I was all over the map this week – kind of like those characters in its a Mad, Mad, Mad, Mad World. I felt like I was on a “feelings road-trip” hitting every possible emotion and feeling in the book; lost, happy, anxious, angry, in control, and then completely out of control. All in one week! It was horrible and I never want to experience a week like that again.
Let me outline what happened for you. The week started off GREAT, as we had another photo shoot. I was able to hang out with Fatou and Alanna (the other Feel Great Weight participants who are just fabulous) for a little while and they are doing wonderfully. Its a joy to see us all succeeding. The photo shoots are so much fun due to the wonderful Mary Beth (Photo Director for Health), the make-up artist Chris and the photographer Heather. They make you feel comfortable and are just a pleasure to speak with - plus they are a huge dose of encouragement!!
After the shoot (sounding all “modely” … ha!), I saw Marissa our nutritionist. I had a successful month and I am closer to my goal weight set-forth by Health than I ever imagined. I was really in shock. Do you know where I am going with this? No? Well, I self-sabotaged AGAIN and made some really bad choices related to my food intake. I bounced back and forth into being able to make solid food choices to horrible ones.
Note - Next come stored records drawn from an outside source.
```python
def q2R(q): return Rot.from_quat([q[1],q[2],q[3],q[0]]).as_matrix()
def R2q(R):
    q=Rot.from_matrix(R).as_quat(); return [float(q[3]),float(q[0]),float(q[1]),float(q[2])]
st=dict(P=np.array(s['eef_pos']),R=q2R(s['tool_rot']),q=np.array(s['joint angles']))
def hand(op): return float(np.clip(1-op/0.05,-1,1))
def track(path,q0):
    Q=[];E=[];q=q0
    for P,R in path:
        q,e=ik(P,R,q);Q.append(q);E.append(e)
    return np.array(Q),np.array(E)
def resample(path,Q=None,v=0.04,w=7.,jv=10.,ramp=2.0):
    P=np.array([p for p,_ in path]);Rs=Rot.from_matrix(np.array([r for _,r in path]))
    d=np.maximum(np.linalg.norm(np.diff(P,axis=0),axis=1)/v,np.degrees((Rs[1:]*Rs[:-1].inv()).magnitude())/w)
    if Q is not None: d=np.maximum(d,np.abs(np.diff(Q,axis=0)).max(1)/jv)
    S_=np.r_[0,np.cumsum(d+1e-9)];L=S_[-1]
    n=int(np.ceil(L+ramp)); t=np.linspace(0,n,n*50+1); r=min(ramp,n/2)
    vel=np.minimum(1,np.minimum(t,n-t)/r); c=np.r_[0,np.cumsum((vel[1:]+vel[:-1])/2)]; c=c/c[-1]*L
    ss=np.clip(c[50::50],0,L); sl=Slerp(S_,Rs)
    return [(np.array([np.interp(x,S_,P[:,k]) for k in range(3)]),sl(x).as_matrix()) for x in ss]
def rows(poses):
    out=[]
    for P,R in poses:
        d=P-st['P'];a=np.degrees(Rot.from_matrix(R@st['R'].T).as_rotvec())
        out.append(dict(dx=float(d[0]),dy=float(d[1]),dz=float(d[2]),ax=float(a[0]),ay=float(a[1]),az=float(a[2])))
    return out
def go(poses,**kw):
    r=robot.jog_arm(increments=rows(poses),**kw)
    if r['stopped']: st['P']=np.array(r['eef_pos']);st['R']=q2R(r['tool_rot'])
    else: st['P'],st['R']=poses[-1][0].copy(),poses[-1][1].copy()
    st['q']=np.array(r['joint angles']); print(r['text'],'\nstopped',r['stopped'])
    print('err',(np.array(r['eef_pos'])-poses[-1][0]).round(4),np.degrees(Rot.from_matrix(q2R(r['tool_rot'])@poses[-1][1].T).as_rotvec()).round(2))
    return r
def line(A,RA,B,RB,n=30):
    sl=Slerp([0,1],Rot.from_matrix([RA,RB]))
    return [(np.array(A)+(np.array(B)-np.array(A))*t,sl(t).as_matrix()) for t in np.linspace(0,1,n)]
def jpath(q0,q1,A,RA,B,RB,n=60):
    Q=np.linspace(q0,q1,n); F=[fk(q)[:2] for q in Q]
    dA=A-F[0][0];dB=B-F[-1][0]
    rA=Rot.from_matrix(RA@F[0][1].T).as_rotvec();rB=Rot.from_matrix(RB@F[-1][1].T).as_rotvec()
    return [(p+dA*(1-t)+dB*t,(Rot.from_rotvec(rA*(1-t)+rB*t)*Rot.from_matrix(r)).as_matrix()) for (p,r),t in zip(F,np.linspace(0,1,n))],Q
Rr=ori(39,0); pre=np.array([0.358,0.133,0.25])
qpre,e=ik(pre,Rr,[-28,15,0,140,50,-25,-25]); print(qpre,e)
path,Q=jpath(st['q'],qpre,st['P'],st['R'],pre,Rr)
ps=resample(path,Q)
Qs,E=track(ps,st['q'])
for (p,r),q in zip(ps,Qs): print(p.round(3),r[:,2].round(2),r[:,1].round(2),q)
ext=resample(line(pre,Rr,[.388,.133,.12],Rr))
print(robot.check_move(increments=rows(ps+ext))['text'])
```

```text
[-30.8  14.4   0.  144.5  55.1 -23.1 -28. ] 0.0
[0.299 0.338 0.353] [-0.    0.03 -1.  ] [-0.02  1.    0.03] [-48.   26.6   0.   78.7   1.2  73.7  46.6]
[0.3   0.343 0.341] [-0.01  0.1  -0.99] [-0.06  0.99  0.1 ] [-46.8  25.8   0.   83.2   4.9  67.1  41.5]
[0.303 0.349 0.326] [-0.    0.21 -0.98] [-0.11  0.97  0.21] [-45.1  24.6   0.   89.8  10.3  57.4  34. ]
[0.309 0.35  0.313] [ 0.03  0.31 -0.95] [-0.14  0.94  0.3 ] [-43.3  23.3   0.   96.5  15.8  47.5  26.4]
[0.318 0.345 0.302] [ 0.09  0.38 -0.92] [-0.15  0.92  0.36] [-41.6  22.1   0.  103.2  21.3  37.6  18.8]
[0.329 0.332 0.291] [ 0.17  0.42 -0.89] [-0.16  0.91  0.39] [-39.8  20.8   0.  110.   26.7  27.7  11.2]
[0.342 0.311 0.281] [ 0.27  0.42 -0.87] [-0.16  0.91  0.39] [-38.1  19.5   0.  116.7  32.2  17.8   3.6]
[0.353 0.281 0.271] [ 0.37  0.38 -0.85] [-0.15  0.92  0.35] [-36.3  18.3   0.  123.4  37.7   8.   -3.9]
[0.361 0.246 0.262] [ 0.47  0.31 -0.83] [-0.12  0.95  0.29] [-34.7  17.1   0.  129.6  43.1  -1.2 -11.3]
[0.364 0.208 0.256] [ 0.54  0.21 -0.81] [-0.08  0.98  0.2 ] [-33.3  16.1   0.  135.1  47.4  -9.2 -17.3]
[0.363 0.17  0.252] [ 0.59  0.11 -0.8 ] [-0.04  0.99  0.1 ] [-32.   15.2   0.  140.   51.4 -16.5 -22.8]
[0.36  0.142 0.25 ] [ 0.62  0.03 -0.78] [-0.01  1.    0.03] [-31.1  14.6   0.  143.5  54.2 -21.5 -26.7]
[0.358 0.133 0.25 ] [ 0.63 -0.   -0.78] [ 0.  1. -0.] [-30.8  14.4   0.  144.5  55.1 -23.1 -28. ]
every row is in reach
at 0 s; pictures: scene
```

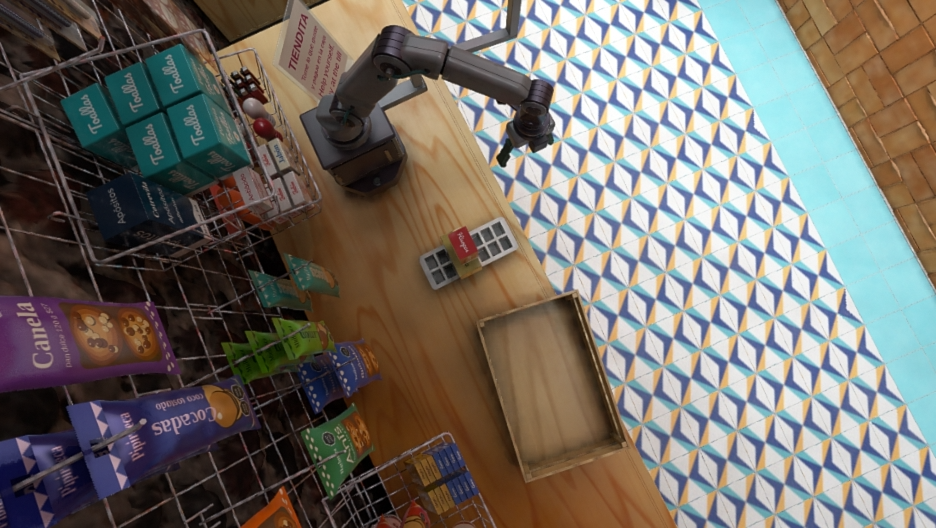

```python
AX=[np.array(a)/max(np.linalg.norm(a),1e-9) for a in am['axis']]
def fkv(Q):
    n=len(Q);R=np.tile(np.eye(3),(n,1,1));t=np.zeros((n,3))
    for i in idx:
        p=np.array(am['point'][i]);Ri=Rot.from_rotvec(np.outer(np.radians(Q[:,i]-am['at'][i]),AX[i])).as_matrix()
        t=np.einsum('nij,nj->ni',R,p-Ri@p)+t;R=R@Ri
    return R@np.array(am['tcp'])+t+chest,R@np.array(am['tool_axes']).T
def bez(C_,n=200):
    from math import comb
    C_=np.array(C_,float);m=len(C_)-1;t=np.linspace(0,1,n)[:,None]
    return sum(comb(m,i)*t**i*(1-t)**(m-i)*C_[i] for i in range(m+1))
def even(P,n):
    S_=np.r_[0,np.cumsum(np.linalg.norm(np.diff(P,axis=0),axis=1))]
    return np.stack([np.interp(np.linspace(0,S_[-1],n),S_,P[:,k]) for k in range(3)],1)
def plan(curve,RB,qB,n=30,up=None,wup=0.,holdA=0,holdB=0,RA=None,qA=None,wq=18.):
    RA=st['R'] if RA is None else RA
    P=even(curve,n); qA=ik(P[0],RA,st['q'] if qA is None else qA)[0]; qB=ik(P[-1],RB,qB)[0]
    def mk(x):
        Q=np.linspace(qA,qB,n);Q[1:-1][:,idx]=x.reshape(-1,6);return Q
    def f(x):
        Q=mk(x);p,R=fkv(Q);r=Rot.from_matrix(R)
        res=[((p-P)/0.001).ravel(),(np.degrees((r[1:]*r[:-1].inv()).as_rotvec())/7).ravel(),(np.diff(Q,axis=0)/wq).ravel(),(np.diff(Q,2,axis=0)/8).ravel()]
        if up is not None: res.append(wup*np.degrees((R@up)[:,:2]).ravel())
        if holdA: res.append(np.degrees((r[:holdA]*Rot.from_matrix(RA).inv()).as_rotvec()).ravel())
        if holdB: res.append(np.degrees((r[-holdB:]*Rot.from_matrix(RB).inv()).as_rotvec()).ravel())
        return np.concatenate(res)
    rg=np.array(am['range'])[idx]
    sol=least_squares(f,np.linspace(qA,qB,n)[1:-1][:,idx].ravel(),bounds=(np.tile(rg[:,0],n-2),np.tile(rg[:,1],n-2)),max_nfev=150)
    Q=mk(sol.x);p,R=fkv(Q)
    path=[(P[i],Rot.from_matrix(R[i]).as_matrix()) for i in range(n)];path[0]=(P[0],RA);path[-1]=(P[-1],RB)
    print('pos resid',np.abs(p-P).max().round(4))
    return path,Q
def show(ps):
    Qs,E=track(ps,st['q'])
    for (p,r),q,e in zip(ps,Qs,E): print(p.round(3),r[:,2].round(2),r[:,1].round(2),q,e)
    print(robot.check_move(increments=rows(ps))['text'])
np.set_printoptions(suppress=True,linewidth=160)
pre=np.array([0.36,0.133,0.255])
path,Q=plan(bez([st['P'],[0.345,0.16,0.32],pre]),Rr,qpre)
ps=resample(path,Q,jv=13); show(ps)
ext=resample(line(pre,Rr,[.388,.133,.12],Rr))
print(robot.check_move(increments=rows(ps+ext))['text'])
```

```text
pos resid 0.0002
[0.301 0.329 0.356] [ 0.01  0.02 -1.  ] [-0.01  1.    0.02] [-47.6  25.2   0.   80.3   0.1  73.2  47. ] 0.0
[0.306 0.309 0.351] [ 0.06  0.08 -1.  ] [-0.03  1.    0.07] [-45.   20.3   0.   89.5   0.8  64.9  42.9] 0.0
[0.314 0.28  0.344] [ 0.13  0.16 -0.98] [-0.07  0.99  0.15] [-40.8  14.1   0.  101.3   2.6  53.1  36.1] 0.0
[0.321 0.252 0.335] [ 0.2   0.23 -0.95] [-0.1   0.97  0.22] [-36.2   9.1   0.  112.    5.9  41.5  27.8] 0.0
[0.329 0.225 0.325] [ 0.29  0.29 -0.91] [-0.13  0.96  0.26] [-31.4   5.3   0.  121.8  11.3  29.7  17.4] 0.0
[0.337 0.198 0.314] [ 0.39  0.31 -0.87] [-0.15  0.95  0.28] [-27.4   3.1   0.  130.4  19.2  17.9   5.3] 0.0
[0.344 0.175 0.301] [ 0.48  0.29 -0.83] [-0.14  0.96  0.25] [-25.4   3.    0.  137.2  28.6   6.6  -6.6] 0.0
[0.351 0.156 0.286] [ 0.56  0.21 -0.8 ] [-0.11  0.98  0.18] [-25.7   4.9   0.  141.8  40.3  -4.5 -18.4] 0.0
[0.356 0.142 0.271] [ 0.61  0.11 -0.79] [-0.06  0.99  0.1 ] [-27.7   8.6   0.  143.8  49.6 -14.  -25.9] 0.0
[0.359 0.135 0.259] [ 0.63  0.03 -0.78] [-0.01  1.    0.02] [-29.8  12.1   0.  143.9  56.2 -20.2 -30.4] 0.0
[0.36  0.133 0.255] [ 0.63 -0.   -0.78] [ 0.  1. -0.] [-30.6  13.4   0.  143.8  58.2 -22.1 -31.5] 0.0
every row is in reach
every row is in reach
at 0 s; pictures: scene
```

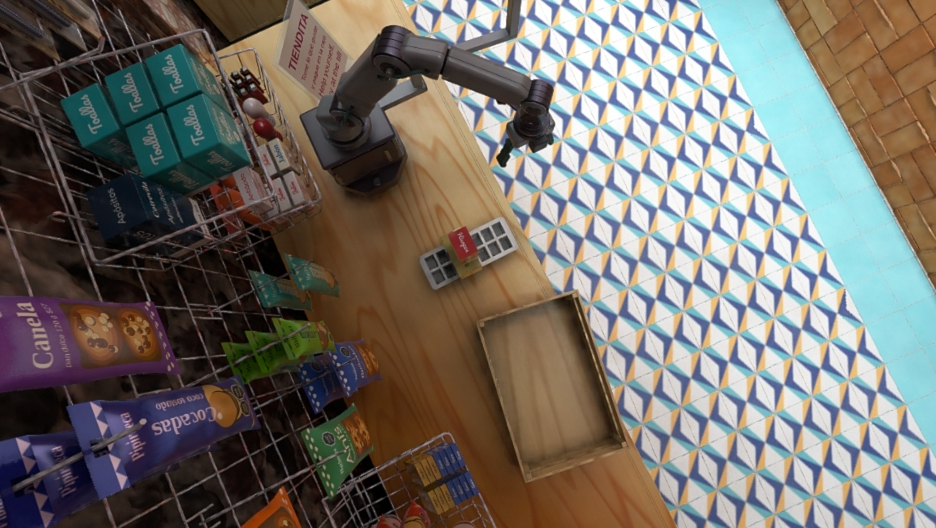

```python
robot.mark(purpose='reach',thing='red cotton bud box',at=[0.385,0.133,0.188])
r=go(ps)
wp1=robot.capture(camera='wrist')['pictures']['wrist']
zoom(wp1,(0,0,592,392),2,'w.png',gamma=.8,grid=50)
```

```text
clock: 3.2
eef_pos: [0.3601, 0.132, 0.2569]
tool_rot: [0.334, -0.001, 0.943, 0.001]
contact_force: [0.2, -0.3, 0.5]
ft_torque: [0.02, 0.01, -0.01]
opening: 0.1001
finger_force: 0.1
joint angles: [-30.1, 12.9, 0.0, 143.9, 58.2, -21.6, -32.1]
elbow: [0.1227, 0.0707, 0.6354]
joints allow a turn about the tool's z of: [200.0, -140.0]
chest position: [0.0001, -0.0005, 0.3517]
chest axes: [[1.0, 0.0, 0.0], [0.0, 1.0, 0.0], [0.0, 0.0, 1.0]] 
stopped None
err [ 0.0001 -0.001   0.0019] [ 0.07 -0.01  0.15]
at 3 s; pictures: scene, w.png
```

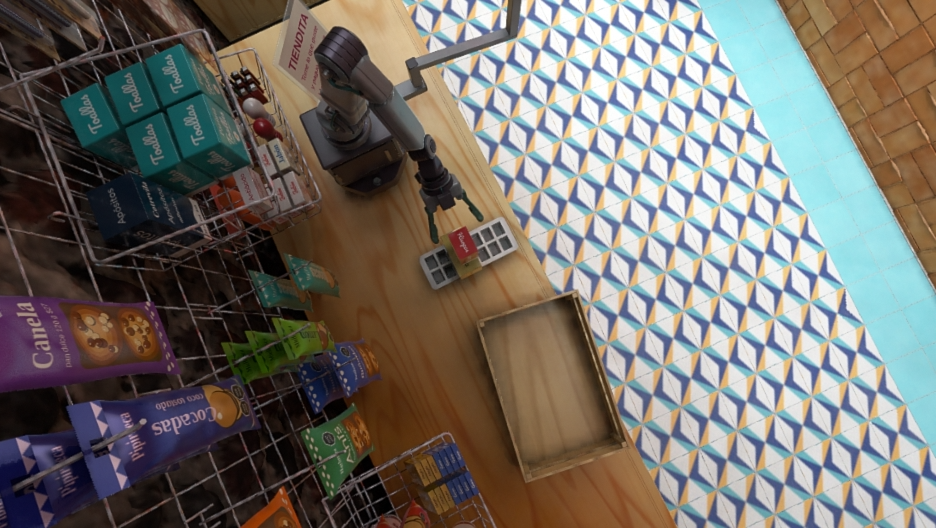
From having brussel sprouts and baked chicken legs to over doing it on the chips, muffins (the bad kind), munchkins, and visiting McDonalds. This happened all in one week. I was feeding my emotional road race once again. I made myself sit down and think about what I was doing – the first thought that popped into my head was that I am self-sabotaging because my goal is so close.
I was flabbergasted but I knew it was true. It still didnt stop me, but it did slow me down because I was aware but people it didnt stop me. And I am afraid – very afraid that this emotional eating beast will never be tamed. To be honest, I hang my head in shame and think, “what type of person would sabotage themselves?” My answer: a normal person. Because I KNOW I can do this and I KNOW I will do this. I have to slay my demons like Buffy the Vampire Slayer. I have to love myself, believe in myself, and knock it out of the park.
I ran 3 miles this morning plus did 20 minutes on the bike and walked another 10 minutes. I am sweating all the “yuckies” out of me. That being said, I am going back to the basics to when I first started the program. Instead of logging my food in my online journal, I will be doing it in my handy-dandy notebook. I am going to be cognizant of my indulgent meals and snacks instead of just picking away. I am going to love myself unconditionally because, to share a Dr. Phil-ism; “If you cant love you, no one else can.” There, I said it.
- Planning meals: Plan all meals and snacks.
- Exercise: Cardio for 60 minutes, 6 days a week.